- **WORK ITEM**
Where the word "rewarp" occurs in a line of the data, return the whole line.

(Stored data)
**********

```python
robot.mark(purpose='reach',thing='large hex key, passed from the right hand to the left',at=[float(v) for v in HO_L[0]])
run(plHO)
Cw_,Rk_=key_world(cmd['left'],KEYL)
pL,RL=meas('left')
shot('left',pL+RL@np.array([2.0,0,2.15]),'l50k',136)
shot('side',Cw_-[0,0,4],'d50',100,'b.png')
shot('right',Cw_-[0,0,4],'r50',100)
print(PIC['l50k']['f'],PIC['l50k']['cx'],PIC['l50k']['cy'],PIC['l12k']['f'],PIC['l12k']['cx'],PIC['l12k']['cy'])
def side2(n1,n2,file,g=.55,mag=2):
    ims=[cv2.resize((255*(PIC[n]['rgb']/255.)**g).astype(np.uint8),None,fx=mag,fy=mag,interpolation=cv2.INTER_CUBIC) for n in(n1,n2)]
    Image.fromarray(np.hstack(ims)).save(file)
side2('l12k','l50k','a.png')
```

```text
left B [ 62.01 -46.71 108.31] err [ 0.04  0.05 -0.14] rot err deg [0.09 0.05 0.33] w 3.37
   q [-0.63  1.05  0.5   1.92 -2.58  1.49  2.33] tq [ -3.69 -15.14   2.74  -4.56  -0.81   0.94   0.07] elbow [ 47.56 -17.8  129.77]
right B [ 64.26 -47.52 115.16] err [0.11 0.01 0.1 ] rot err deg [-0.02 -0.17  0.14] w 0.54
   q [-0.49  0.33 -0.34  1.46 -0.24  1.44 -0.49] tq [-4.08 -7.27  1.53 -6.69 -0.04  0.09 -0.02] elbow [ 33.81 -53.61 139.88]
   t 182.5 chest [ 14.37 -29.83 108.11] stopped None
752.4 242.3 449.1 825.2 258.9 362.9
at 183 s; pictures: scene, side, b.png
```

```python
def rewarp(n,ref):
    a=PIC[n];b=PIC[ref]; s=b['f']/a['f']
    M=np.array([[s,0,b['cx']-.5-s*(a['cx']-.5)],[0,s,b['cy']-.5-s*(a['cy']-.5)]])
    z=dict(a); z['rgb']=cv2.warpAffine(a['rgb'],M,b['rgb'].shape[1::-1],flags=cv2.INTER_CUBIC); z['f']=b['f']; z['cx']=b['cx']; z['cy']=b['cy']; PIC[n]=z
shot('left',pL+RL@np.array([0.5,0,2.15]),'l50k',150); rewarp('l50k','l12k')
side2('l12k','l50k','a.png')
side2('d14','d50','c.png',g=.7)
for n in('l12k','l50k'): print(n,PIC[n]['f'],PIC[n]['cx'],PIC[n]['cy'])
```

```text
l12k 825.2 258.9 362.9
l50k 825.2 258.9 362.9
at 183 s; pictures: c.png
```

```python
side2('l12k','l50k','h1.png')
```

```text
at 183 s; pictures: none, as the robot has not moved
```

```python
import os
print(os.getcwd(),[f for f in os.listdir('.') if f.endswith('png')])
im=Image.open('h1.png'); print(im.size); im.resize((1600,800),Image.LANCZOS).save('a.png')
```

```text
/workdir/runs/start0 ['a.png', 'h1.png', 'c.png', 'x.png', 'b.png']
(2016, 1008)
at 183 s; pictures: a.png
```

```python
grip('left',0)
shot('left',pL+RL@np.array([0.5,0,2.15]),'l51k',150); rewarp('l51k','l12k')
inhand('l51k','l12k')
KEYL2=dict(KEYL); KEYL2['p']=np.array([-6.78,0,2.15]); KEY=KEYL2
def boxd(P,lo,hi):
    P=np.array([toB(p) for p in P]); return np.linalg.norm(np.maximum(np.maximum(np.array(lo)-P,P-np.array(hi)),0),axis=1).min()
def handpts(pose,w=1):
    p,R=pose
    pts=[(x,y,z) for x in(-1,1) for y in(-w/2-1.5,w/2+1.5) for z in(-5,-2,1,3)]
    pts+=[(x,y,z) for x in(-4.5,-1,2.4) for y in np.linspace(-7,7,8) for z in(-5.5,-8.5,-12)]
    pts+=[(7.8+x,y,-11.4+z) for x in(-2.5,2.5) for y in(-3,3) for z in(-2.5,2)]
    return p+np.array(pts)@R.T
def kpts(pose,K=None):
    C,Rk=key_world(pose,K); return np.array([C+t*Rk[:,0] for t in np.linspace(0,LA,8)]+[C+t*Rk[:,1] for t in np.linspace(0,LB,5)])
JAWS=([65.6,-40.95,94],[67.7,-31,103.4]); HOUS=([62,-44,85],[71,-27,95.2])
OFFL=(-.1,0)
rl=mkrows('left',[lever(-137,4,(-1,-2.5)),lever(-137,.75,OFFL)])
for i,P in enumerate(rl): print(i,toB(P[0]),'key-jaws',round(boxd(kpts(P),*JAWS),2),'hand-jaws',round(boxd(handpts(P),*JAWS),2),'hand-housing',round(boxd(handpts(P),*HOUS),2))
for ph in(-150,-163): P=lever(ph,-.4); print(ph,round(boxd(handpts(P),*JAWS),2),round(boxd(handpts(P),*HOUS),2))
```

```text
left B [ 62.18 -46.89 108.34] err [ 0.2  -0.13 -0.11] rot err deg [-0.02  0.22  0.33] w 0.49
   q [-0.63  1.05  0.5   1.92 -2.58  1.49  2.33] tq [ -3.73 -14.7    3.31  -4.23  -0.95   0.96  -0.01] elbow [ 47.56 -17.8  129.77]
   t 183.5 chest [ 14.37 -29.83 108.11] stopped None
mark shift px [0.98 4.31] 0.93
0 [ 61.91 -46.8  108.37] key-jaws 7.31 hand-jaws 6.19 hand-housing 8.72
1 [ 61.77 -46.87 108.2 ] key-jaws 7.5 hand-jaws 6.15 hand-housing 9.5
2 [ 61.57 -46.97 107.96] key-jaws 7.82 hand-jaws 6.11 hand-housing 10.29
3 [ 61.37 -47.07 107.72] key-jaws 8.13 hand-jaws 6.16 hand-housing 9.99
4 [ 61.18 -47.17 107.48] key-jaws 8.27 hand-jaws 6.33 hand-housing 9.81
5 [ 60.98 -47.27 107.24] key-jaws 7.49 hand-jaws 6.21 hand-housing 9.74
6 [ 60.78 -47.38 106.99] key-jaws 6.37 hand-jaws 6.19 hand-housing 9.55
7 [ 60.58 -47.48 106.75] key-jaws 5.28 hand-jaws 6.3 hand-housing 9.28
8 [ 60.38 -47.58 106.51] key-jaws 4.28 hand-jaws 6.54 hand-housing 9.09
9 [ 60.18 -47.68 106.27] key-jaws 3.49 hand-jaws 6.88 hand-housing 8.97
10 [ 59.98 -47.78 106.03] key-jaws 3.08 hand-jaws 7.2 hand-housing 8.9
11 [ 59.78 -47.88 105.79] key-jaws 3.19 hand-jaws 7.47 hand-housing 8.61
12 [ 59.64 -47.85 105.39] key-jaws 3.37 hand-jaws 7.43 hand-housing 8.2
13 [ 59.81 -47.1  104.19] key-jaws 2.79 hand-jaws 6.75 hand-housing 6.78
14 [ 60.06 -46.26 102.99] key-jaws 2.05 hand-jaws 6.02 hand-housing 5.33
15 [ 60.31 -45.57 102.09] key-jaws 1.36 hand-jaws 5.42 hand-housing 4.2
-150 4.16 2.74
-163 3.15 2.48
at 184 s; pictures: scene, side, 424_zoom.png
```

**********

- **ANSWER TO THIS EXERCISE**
def rewarp(n,ref):
shot('left',pL+RL@np.array([0.5,0,2.15]),'l50k',150); rewarp('l50k','l12k')
shot('left',pL+RL@np.array([0.5,0,2.15]),'l51k',150); rewarp('l51k','l12k')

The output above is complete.